Thursday, July 14, 2011

reality as it slowly sets in

Reality is slowly setting in. I'm a Mom of 2 under 2. WTH Seriously it doesn't seem plausible that I have 2 children. It doesn't seem plausible mainly because since my 2nd child was born, I've been in a fog. Not sure if it was baby blues or general exhaustion, but whatever it was, I'm starting to feel more like myself. For awhile I am pretty sure I was operating on autopilot and almost viewing my own life in the 3rd person kind of stance. It sounds strange, but I definitely was strange for a bit. I'm finally starting to take control back and I think its benefiting all of us.
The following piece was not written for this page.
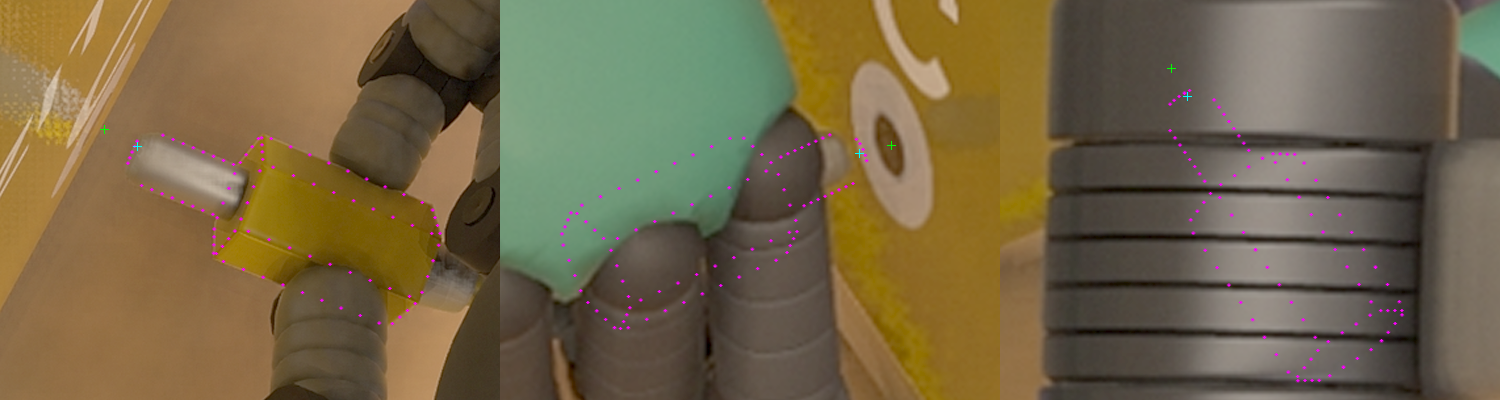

I finally feel confident after 6 months to take both of the girls out together. Although one of us could have a minor meltdown at anypoint (myself included) I no longer feel as though ALL of US will most definitely have a full blown epic meltdown on every outing. The girls notice the confidence as well. We happily go out and about now and enjoy each others idiosyncrasies rather then judge them. Today I joyfully encouraged my toddler to sing her winy little whinge pot song because it made her happy and quite frankly my 6 month old seemed to revel in it to. (its more of a shout/cry/horrible moan then a song and I know people were kinda staring but whatever) One lady in Target seemed to be shocked that I was like - I love your song, its beautiful. I felt like telling her to piss off. Honestly lady take a good look at us, I'm letting a toddler remove socks and a bow out of a 6 months old hair, remove her own shoes and socks, my pants are falling off me, I have a baby clip in my hair and I'm covered in what might be the babies lunch.....do you really think I give a whole loada crap that you aren't enjoying my completely off-key toddler's song? I'm just happy I have pants on, my teeth are brushed and no one is full on screaming! Duh. Well today ma'am, I appreciated the simplicity. 3 girls enjoying Target sans any major meltdowns. :)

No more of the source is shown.